Film sekuel dari Naga Bonar (1987) berkisah
tentang hubungan Naga Bonar (Deddy Mizwar) dan putranya, Bonaga (Tora Sudiro)
dalam suasana kehidupan anak muda metropolis. Untuk memulai bisnis, Bonaga
berniat menjual tanah milik ayahnya yang disana terletak kuburan keluarga Naga
Bonar. Akhirnya timbul konflik perbedaan nilai diantara mereka.
Film yang diproduksi atas kerjasama PT Demi Gisela Citra Sinema dengan PT
Bumi Prasidi Bi-Epsi ini didedikasikan kepada Almarhum Drs Asrul Sani yang
telah menciptaan tokoh rekaan Nagabonar, pencopet yang diangkat menjadi
jenderal dalam perang kemerdekaan.Setelah merdeka, Nagabonar (Deddy Mizwar) menjadi pengusaha sukses di Jakarta. Ia hidup seorang diri dan berhasil membesarkan anaknya, Bonaga (Tora Sudiro) setelah Kirana, istrinya meninggal.
Sebagai anak, Bonaga memiliki persamaan watak dan karakter dengan Bapaknya.
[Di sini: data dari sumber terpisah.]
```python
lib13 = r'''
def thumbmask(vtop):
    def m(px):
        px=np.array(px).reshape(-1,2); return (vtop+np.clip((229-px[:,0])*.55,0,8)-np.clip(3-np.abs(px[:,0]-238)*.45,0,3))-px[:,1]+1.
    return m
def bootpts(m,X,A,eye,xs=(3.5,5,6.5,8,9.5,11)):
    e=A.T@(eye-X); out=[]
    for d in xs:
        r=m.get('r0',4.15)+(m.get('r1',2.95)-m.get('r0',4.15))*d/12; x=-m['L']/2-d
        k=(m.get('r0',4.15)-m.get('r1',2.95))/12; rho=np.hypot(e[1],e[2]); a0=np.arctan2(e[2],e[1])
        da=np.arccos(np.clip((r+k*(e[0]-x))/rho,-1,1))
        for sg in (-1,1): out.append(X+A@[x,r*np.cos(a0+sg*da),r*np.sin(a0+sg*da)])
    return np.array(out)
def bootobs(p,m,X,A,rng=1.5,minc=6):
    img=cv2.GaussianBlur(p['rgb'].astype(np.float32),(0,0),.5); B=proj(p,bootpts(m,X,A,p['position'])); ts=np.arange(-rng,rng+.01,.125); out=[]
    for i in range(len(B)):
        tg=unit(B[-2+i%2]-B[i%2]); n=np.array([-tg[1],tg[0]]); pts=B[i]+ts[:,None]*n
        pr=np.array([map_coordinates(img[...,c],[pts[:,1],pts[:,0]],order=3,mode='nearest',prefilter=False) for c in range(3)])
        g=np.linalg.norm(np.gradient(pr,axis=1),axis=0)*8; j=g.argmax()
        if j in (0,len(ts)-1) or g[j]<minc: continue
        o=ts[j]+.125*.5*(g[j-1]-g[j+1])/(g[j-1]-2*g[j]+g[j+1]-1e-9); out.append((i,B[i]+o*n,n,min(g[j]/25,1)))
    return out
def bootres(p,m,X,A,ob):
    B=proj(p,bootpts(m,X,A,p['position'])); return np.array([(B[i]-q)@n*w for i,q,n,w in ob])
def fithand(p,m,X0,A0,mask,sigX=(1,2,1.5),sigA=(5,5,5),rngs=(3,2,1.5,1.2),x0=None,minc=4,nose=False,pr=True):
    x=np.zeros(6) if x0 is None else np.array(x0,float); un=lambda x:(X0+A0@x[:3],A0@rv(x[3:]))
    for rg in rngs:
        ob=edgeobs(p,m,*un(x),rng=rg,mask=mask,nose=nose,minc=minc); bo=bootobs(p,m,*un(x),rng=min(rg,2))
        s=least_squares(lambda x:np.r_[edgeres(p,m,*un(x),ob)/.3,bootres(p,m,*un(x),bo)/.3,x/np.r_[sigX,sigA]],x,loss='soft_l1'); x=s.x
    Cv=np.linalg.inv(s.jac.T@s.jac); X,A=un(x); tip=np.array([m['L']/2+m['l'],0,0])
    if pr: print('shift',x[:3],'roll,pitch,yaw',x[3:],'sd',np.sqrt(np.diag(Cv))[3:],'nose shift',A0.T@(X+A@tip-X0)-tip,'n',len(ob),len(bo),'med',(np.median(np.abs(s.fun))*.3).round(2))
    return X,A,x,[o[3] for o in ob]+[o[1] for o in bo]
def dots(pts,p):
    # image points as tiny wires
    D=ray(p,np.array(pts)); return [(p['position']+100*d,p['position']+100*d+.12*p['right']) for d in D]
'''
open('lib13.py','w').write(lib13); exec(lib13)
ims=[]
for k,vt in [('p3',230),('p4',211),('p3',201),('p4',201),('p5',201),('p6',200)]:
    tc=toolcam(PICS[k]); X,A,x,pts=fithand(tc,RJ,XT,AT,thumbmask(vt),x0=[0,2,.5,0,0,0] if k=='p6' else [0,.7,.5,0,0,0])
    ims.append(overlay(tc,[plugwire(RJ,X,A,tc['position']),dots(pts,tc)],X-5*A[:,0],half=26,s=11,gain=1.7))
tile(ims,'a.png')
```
Jujur, bertanggungjawab, dan sama-sama tak mampu menyatakan cinta pada wanita.
Dengan jiwa kepemimpinannya, Bonaga bersama Pomo (Darius Sinathrya), Ronnie (Uli Herdinansyah), Jaki (Michael Muliadro) mengelola bisnis yang strategis. Bonaga bersama tiga sahabatnya merupakan cermin anak muda modern. Metroseksual, pintar, cerdas, dan dinamis.
Suatu saat Bonaga dan sahabat-sahabatnya ingin ‘menjual’ kebun kelapa sawit milik Bapaknya di kampung halamannya Sumatra Utara kepada investor dari Jepang. Rencananya akan dijadikan resort.
Tentu saja Nagabonar sangat marah besar. Karena di kebun itu juga terdapat tiga kuburan orang yang ‘selalu hidup’ di hati Nagabonar yakni Kirana, Mak (ibunya) dan Si Bujang, sahabatnya.
Monita (Wulan Guritno), konsultan bisnis Bonaga yang cantik, mandiri, profesional, serta mencintai Bonaga berusaha menjembatani konflik antara Bapak dengan anak itu.
Pertemuannya dengan Umar (Lukman Sardi, anak seorang pejuang yang jadi sopir Bajaj dan menjalani kehidupan sederhana, menjadi titik balik sikap Nagabonar dalam melihat dunia dan kehidupan.